COOK CURRIED VEGETABLES
Add steamed potatoes, peas, and curry powder and cook until all vegetables are tender, about 5 minutes. Add 1⁄4 cup plant milk and cook until plant milk thickens slightly, 1 minute more. Season with salt and pepper to taste.

HEAT PITAS
In a separate skillet over medium heat, heat pitas until pliable but not crisp, about 20 seconds on each side.

ASSEMBLE & SERVE
Spoon vegetables onto warmed pita breads. Drizzle with cashew cream and sprinkle with cilantro. Serve alongside plums.

Chef's Notes

Suggested adult serving: 1 pita with toppings; 2 plums
Store any leftover flatbread in an airtight container in the refrigerator for up to 3 days.

RECIPE TIPS
Soaked Cashews: Soak cashews in batches and freeze in portions to save time! To quick soak, soak cashews in very hot water for 15 minutes. Drain the water and rinse the nuts. Place in an airtight container. Chill for up to 5 days or freeze for up to 3 months in the freezer.

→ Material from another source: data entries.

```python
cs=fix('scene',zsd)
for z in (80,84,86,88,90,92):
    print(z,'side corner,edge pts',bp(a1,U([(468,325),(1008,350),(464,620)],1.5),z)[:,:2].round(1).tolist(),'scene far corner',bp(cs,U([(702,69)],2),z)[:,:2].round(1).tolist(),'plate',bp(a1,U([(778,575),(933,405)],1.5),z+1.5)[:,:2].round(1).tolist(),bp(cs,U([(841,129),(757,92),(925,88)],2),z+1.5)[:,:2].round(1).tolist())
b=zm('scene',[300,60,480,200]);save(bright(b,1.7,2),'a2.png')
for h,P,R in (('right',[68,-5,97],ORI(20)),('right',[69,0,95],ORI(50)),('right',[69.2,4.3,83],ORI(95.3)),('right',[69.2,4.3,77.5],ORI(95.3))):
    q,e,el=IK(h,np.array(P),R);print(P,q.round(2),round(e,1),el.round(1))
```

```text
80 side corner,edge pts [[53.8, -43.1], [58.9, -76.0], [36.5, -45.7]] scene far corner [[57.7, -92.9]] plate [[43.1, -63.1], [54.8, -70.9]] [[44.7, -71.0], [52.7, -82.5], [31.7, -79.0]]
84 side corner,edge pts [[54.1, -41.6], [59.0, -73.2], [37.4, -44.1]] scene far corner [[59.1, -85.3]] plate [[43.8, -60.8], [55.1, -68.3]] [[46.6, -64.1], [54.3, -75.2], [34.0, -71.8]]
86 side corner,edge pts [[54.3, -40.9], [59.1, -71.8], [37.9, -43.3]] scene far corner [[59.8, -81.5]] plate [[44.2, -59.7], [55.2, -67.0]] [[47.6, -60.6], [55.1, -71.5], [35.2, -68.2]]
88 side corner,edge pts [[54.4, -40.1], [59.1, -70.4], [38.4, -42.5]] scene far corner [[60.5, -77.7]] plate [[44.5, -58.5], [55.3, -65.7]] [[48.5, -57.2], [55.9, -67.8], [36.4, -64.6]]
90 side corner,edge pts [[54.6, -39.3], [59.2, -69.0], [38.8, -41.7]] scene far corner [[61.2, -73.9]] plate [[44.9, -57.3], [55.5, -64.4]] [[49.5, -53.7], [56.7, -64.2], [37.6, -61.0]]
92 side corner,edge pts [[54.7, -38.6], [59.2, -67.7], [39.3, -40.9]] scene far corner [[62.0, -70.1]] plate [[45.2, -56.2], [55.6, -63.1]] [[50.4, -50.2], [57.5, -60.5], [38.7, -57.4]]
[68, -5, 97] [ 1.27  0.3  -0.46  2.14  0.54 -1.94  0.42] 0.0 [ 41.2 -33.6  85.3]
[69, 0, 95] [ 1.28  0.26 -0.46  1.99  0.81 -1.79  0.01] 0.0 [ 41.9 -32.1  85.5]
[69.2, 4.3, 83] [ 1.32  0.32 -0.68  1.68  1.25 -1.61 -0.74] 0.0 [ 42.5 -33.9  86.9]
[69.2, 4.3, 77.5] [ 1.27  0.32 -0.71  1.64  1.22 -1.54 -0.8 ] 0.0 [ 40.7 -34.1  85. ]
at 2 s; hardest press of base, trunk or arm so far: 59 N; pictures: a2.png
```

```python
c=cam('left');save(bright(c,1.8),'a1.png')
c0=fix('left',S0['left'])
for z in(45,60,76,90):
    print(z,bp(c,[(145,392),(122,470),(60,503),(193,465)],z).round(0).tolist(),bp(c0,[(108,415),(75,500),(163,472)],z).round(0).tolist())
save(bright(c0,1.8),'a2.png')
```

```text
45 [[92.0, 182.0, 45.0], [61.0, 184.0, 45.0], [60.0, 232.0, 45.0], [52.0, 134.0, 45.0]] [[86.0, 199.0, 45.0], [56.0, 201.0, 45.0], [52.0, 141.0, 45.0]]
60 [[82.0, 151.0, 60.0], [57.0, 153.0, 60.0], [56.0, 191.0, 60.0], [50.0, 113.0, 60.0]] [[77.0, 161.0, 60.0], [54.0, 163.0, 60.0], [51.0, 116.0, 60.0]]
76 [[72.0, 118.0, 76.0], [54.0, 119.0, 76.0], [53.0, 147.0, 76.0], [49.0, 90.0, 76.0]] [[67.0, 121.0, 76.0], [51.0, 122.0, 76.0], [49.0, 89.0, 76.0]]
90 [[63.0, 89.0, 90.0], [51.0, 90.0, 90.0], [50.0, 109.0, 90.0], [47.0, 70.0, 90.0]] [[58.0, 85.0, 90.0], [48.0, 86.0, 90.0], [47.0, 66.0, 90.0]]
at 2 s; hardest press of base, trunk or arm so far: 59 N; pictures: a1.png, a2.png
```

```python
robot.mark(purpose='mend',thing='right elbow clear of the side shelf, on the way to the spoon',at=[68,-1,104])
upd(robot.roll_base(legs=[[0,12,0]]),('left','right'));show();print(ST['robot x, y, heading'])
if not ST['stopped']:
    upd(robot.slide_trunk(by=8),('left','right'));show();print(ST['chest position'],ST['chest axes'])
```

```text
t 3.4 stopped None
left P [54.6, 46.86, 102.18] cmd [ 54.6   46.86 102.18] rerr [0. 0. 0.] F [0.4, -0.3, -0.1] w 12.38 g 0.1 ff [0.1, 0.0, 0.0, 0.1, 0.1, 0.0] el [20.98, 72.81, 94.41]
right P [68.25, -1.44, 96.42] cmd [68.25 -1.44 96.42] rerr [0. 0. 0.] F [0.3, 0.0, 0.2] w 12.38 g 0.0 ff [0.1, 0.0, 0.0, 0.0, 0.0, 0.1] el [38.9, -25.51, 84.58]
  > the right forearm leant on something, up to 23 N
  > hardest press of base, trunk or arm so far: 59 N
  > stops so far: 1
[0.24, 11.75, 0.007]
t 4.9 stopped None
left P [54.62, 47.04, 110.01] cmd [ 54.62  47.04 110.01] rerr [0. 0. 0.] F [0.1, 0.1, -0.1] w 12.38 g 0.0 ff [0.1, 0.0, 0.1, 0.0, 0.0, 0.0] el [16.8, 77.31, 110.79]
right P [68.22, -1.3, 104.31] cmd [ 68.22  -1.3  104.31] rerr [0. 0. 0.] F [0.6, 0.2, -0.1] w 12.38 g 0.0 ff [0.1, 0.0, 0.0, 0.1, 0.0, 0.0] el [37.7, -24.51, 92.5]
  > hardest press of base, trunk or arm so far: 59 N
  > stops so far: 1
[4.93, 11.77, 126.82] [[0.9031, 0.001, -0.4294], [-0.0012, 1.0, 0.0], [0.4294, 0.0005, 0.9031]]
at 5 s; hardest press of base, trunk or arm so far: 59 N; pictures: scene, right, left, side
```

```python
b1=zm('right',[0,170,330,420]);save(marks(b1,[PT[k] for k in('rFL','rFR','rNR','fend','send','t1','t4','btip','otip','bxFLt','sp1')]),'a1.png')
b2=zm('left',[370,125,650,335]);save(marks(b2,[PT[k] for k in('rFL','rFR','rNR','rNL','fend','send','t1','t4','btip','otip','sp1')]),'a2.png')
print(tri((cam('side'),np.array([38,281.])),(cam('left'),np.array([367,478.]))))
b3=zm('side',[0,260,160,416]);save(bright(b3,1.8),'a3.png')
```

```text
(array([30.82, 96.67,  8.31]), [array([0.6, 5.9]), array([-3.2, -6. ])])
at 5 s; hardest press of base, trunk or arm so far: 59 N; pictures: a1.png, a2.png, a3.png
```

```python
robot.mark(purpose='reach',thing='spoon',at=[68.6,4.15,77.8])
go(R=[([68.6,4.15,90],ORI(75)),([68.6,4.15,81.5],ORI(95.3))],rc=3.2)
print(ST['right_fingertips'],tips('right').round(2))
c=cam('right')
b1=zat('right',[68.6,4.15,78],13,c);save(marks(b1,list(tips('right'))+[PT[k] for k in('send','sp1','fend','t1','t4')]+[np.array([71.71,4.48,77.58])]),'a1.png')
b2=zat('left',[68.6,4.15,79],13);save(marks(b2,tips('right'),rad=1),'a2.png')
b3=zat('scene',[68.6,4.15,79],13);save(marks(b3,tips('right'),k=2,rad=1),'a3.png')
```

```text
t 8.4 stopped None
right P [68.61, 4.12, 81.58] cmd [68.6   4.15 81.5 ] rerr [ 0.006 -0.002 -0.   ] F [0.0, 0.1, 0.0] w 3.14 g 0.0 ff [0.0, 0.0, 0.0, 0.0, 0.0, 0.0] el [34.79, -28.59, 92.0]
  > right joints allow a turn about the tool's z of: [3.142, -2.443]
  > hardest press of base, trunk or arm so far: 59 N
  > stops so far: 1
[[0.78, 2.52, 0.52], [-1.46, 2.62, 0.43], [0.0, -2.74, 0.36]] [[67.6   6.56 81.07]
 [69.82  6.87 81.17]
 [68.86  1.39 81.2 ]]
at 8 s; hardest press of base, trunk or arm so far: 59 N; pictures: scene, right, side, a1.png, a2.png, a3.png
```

Jalapeno: Though most of the chile’s heat comes from the seeds (remove seeds for less heat), the oils in the pepper can irritate skin. Some people like to wear gloves, but most can get away with simply washing their hands after handling. Avoid contact with sensitive areas, especially your eyes.

Unflavored Plant Milk: Plant milk is the term we use to describe the plant-based milk of your choice. Rice, oat, hemp, almond, and soy milk are all varieties of plant milk. Look for unsweetened, unflavored plant milks.